Los jefes de Estado y de Gobierno de la UE han evitado hoy respaldar explícitamente la solicitud del presidente del Gobierno, Mariano Rajoy, de que el Banco Central Europeo (BCE) intervenga en los mercados con el fin de rebajar los costes de financiación de España o Italia y el propio presidente de la institución, Mario Draghi, ha sostenido ante los líderes europeos que ya ha realizado una "intervención masiva" para aportar liquidez a la banca.
Ni el presidente del Consejo Europeo, Herman Van Rompuy, ni el de la Comisión, José Manuel Durao Barroso, se han referido a la cuestión de la liquidez en la rueda de prensa final del Consejo Europeo, en contra de lo que se había barajado durante la mañana para responder a la solicitud de España.

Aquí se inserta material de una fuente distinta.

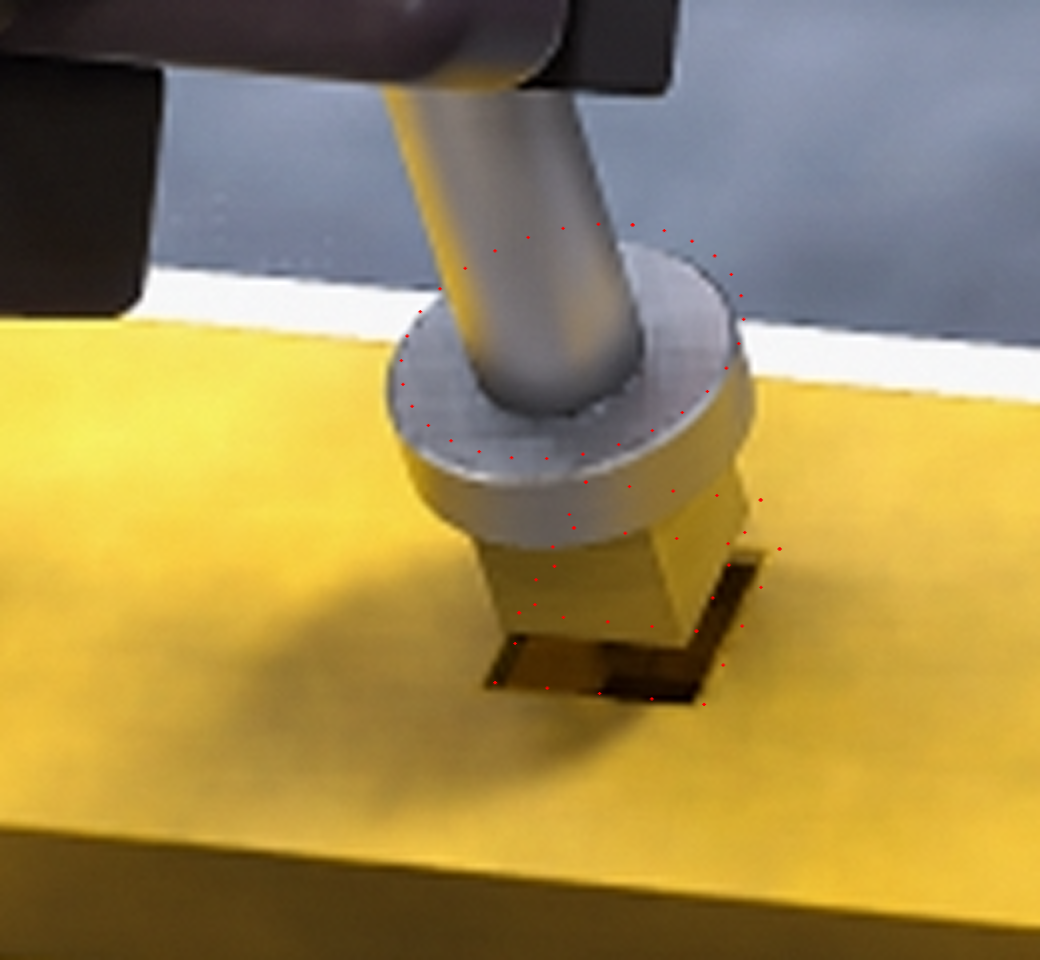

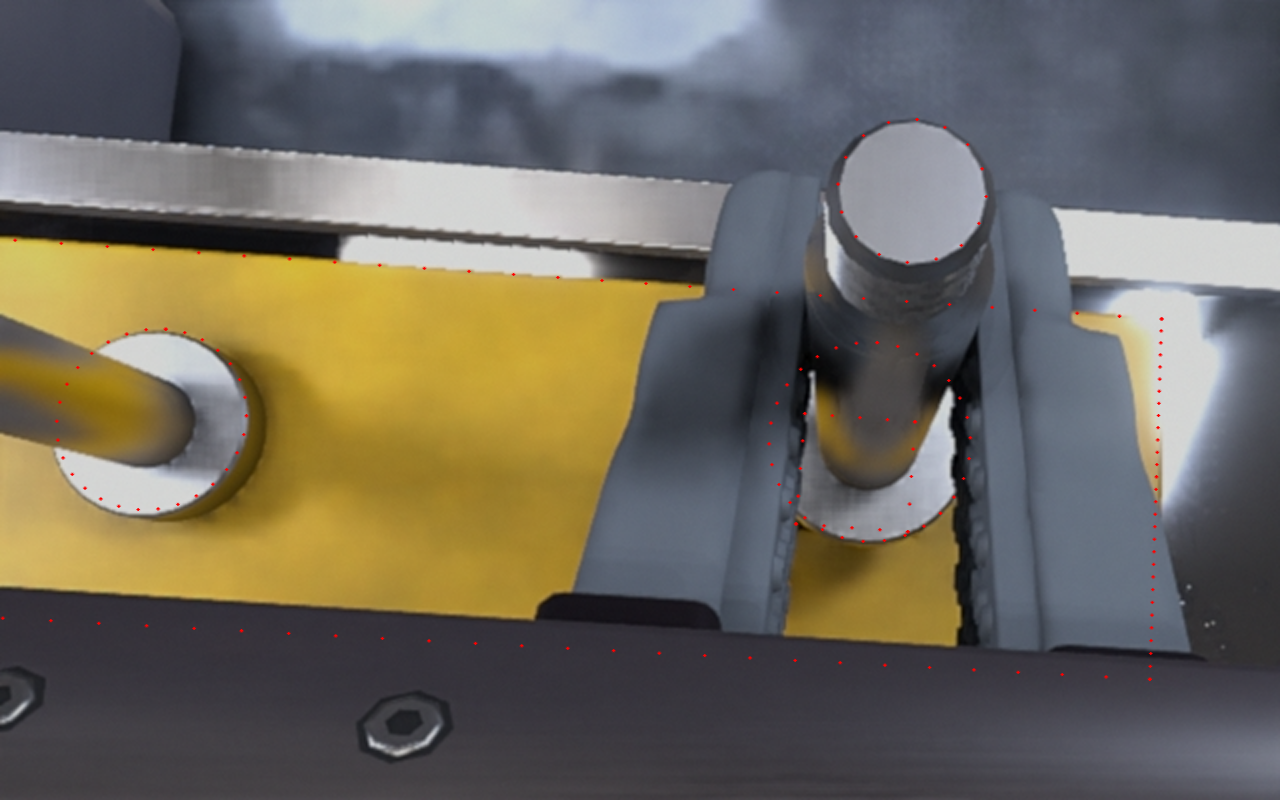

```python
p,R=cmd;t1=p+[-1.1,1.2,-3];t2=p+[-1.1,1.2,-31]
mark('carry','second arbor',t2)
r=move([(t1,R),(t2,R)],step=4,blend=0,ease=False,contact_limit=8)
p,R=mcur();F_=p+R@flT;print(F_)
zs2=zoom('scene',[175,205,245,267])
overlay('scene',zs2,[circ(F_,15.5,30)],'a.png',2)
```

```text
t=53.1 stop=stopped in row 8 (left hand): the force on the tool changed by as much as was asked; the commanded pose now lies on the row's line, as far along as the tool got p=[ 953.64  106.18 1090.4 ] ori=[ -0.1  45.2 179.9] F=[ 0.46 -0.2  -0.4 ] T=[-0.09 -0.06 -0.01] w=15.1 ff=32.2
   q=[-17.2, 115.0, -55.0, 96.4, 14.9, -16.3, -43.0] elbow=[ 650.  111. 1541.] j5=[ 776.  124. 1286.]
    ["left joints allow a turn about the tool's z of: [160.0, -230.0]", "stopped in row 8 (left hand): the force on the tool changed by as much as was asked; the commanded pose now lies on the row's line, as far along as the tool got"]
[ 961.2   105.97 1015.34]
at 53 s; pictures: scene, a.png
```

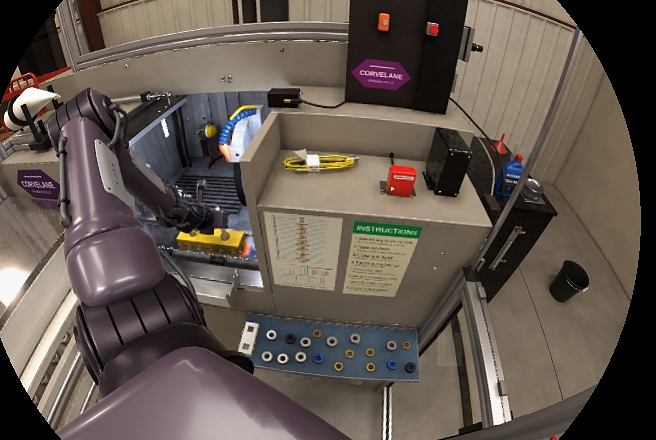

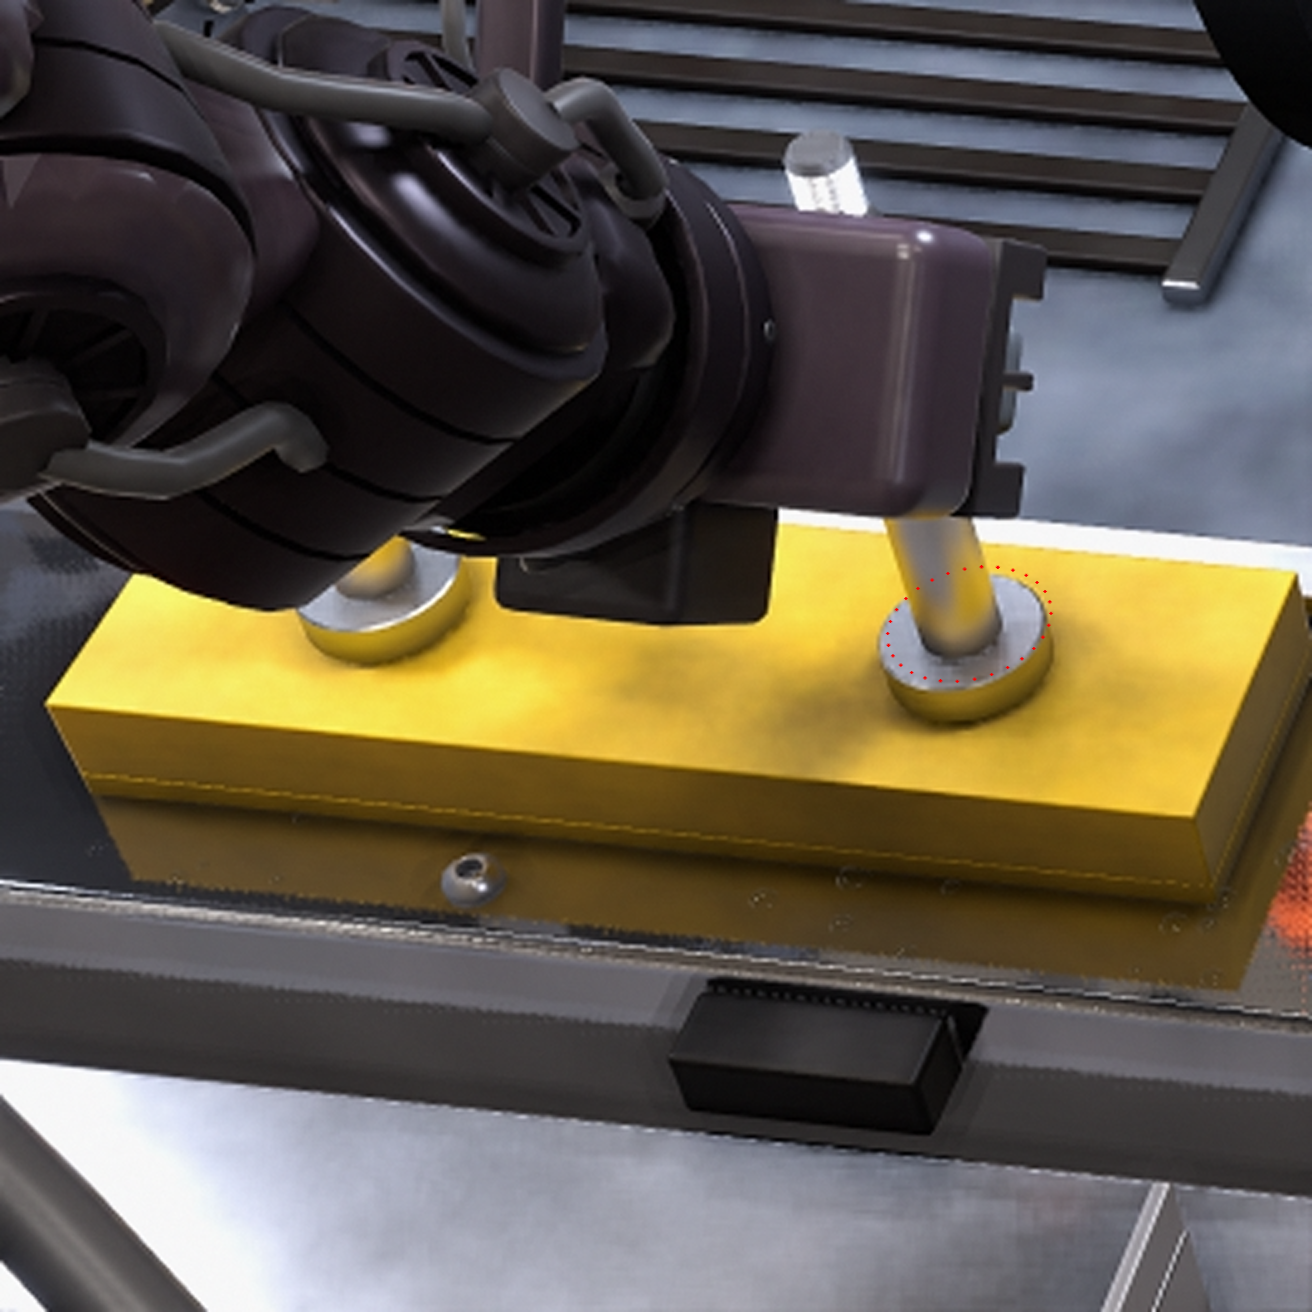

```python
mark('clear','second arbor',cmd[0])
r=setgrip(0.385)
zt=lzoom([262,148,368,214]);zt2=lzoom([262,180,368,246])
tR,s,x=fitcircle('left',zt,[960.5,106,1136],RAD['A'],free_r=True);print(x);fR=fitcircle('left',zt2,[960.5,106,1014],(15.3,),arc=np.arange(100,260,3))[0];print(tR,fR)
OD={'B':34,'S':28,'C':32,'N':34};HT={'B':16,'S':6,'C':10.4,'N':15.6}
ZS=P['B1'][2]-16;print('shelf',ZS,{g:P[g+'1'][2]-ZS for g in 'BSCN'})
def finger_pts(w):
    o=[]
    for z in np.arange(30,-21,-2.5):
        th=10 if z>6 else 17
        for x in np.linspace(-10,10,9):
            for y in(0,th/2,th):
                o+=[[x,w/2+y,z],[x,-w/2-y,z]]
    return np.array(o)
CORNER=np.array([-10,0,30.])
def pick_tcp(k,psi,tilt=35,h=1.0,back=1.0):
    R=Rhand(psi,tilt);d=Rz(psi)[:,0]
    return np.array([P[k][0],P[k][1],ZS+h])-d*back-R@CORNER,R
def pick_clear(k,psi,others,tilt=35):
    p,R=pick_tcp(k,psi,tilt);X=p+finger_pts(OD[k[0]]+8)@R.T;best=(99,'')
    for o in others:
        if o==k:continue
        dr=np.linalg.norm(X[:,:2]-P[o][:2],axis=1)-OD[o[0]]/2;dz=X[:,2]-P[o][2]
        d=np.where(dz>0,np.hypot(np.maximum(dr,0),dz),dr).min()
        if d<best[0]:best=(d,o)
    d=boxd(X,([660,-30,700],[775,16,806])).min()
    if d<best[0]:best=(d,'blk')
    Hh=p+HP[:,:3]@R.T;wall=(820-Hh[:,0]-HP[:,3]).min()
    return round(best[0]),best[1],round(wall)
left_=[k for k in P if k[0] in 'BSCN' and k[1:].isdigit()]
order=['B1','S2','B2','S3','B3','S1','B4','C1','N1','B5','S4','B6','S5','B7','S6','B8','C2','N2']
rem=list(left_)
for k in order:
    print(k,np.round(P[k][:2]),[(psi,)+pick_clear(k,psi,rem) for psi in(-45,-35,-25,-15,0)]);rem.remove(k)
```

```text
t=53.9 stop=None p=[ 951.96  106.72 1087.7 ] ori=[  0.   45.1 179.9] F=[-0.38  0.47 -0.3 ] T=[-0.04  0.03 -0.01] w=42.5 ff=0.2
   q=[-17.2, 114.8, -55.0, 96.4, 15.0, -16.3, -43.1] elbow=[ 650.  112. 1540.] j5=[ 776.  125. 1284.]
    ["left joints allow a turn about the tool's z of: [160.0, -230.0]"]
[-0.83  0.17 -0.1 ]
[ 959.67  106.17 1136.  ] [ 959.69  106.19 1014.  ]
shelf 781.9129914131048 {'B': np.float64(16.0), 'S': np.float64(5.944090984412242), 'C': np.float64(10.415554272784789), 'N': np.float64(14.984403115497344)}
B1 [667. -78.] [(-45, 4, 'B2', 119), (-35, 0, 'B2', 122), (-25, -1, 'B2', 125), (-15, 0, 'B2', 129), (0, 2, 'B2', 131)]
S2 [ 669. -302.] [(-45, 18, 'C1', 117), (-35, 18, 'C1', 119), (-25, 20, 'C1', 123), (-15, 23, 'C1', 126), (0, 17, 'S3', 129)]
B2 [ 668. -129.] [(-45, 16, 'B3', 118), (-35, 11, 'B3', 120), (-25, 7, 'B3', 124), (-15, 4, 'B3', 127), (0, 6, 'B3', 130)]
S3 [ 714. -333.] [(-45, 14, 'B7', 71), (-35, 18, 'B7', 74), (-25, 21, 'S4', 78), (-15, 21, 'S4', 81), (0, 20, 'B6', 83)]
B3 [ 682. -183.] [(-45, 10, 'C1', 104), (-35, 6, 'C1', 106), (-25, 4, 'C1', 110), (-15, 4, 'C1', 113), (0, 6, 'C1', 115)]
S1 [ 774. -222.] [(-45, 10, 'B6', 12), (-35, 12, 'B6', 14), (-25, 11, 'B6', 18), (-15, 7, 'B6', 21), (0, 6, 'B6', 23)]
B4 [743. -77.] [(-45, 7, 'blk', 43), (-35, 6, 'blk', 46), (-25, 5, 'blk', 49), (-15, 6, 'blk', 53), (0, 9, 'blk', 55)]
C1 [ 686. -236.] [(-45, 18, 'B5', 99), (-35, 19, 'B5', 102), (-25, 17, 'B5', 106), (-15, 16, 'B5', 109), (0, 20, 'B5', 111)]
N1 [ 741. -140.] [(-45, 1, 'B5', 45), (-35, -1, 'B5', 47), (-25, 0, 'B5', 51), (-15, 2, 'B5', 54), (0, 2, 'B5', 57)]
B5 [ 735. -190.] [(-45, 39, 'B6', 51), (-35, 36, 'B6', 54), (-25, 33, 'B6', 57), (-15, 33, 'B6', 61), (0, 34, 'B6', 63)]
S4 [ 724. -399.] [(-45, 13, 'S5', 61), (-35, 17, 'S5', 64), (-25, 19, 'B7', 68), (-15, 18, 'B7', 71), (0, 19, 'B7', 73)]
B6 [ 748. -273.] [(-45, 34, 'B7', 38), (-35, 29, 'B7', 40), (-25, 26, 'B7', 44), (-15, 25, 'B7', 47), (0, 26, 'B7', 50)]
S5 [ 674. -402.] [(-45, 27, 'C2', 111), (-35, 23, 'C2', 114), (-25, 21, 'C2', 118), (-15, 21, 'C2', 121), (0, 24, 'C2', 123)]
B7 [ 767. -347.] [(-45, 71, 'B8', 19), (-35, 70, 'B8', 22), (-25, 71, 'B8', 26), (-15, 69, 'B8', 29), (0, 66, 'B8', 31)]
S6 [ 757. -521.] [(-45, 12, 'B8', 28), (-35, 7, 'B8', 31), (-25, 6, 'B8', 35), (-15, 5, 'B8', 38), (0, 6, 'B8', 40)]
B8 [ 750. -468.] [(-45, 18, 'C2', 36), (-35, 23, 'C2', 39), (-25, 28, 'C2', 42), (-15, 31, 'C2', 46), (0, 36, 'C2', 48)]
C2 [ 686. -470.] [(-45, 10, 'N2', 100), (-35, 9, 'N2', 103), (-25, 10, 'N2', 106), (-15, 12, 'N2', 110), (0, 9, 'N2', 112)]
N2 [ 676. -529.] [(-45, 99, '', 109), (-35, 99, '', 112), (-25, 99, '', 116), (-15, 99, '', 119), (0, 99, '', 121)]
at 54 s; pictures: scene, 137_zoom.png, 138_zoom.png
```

Por su parte, Draghi ha dicho durante el Consejo Europeo que "ya había realizado una intervención masiva para que los bancos encontraran liquidez y que vigilaba la situación", según ha explicado el presidente francés, François Hollande. "No hemos debatido sobre el BCE, sólo se han expresado algunas opiniones sobre el BCE", ha dicho Hollande,
Rajoy ha defendido la independencia del Banco Central Europeo, pero ha considerado "capital" su colaboración para garantizar liquidez y sostener las deudas públicas porque, de lo contrario, ha dicho que Europa tiene un problema.
Rajoy ha hecho esa consideración en declaraciones a los periodistas al término de la cumbre informal de jefes de Estado y de Gobierno de la UE que se ha celebrado en Bruselas y en la que se han analizado las políticas de crecimiento que necesita la Unión Europea.
El jefe del Ejecutivo ha explicado que ante el resto de líderes de los Veintisiete ha defendido una serie de pasos para salir de la crisis, entre ellos el control del déficit público y las reformas en cada país y en el seno de la UE, así como el tipo de banco central que se quiere tener.
Asimismo, ha señalado que llegará un momento en el que se tendrá que discutir cuál es el futuro de la Unión Europea, momento en el que ha explicado que él es partidario de ir hacia unión monetaria, fiscal y económica.
Pero ha insistido en que este debate, en el que se puede incluir el papel de los eurobonos, no se puede hacer en este momento pero sí hay que empezar a plantearlo.
Para él, ahora hay algo capital": "Si las deudas públicas no se pueden sostener tenemos un problema, pero esa es una decisión que corresponde al Banco Central Europeo y que ya tomó en alguna ocasión".
Ha reiterado su respeto a la independencia del BCE, pero ha recalcado que le parece un asunto de enorme importancia en este momento el que contribuya a la sostenibilidad de las deudas públicas.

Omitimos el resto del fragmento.